About 140 students, plus ORU employees, Mayor Bill LaFortune and three Guts Church employees, are scheduled to board four buses at 6 a.m. Saturday to drive to Tulsa's sister city of Long Beach, Miss.

The students plan to spend their fall break cleaning houses, clearing debris, distributing food and helping at a medical clinic.

Guts Church is leading Tulsa's semimonthly "Team Relief" trips to clean up and rebuild Long Beach, about 70 miles northeast of New Orleans.

Donations from Tulsa bankers, churches and the Tulsa Auto Dealers Association are paying for the ORU students' trip, said Nina Martino, Guts Church's missions director.

This could be the first of many ORU fall break mission trips, said Scott Davis, the graduate assistant in charge of community service.

Rhonda Gibson, a sophomore studying drama, television and film performance, signed up for the trip "to show how grateful I am to God."

Her parents weathered three days of the disaster in their New Orleans house. Then they moved to Tulsa, and her dad got the same managerial job at a Lowe's store here that he had back home.

Gibson doesn't have spare money to donate, but she has found in the trip to Long Beach a way to help others.

ORU students started brainstorming about how they could help as soon as Katrina rammed into the Gulf Coast on Aug. 29.
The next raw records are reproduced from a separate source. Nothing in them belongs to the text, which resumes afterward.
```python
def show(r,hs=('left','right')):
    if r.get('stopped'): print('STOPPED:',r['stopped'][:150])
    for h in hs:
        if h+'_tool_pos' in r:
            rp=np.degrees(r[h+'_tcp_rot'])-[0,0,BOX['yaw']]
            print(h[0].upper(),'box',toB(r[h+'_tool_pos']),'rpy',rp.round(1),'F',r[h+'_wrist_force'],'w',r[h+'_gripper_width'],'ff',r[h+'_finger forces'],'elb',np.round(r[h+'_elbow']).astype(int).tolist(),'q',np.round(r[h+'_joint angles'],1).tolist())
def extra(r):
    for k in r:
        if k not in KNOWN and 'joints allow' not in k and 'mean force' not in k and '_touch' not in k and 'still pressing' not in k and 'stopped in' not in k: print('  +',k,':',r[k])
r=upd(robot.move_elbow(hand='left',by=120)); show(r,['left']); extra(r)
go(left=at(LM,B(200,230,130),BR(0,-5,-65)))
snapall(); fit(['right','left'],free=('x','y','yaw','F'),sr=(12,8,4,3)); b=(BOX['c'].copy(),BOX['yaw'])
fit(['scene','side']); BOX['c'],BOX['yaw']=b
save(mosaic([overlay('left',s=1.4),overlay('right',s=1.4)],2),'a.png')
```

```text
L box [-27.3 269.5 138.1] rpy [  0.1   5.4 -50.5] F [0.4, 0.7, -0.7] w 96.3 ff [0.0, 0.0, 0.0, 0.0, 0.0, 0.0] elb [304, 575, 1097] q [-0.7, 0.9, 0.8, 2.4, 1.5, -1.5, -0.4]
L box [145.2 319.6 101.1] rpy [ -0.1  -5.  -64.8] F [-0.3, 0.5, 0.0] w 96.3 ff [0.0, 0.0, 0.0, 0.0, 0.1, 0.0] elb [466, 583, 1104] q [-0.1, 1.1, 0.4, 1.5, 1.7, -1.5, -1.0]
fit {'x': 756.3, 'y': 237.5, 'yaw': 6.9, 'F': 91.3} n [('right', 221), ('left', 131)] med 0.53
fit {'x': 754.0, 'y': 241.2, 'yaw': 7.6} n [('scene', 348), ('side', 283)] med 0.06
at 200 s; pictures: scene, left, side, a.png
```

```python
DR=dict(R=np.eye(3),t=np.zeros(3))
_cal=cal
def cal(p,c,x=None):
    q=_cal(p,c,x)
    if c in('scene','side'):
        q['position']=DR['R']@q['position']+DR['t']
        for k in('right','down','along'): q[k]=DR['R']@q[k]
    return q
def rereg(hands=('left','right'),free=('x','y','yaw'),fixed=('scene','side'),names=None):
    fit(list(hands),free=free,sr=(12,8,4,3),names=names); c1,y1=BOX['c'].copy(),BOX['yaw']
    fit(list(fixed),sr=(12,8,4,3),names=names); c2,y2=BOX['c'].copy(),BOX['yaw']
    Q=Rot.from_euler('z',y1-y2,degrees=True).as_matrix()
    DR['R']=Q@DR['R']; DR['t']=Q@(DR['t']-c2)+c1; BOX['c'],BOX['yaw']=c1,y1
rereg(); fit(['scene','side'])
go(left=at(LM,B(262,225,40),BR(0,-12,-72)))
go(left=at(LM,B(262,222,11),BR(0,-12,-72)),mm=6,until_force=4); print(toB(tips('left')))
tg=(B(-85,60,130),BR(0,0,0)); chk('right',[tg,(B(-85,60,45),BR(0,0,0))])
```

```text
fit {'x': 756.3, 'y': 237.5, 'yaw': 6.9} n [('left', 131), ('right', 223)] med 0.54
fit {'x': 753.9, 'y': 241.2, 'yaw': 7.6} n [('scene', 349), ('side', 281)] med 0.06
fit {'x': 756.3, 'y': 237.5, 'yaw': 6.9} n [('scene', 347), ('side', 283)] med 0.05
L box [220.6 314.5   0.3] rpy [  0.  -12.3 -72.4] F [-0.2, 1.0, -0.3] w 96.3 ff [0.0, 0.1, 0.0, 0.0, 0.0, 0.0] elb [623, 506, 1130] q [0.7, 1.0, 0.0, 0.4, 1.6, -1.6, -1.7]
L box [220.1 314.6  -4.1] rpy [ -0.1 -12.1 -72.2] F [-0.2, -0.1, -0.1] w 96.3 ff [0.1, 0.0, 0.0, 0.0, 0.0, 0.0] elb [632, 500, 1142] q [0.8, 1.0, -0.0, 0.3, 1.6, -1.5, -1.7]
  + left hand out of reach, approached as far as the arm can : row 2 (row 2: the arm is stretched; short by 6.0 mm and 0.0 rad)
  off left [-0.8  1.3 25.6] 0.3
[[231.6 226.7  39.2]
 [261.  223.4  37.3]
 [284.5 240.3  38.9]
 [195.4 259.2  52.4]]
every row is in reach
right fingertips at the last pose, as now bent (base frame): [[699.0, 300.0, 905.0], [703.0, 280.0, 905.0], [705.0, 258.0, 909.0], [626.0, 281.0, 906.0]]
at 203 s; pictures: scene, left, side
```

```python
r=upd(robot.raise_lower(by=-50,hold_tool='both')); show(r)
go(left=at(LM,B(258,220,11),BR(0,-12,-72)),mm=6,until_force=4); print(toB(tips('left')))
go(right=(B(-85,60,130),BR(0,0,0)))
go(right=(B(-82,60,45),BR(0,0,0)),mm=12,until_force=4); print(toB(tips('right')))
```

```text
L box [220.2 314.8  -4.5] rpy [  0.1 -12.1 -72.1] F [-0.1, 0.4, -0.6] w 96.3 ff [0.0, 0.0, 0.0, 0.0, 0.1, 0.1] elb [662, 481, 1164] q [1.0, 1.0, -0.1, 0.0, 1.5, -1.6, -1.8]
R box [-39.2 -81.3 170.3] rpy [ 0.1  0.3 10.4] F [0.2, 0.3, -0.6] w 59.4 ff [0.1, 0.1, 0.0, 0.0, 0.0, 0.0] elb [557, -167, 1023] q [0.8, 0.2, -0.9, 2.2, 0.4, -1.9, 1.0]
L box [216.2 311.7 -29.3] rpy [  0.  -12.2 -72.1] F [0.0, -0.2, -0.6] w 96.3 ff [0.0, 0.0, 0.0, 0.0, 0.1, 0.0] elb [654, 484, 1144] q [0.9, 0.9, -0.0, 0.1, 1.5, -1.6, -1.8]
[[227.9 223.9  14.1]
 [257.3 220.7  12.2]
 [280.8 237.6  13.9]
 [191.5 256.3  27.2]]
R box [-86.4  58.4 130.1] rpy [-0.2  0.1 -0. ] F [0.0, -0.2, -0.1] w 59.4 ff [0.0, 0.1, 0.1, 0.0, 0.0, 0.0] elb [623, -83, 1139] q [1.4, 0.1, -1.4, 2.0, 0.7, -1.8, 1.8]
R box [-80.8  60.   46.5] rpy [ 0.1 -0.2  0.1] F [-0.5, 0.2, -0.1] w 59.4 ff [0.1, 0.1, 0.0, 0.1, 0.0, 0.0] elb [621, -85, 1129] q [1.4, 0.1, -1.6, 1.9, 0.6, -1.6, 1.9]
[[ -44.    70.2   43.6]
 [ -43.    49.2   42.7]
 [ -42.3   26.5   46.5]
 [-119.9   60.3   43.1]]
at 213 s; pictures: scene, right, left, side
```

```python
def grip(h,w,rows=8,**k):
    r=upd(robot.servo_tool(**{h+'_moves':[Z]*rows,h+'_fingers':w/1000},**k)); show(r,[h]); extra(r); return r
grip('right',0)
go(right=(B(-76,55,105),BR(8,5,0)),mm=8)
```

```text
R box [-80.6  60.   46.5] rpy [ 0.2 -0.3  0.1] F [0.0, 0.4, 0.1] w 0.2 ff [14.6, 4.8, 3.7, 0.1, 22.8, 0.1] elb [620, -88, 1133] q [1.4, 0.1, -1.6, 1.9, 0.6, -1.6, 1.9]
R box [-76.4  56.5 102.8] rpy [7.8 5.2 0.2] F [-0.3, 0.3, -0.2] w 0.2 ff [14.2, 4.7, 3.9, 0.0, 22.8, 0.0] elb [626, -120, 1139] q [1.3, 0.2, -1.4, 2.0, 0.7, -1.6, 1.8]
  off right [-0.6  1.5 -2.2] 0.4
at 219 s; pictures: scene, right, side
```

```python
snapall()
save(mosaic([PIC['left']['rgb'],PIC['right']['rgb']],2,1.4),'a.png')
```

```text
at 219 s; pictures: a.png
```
About 600 people showed up at a campus meeting to learn about volunteer opportunities. They've since worked with the Red Cross, donated blood, raised money and written cards to hurricane victims.

Bethany Hejtmanek, a sophomore studying broadcast journalism, drafted 25 friends and spent her birthday weekend helping at an evacuee shelter in her hometown, Shreveport, La.

ORU plans later this month to raise money internally for students from the Gulf area who can't afford to return to ORU, a private school, next semester.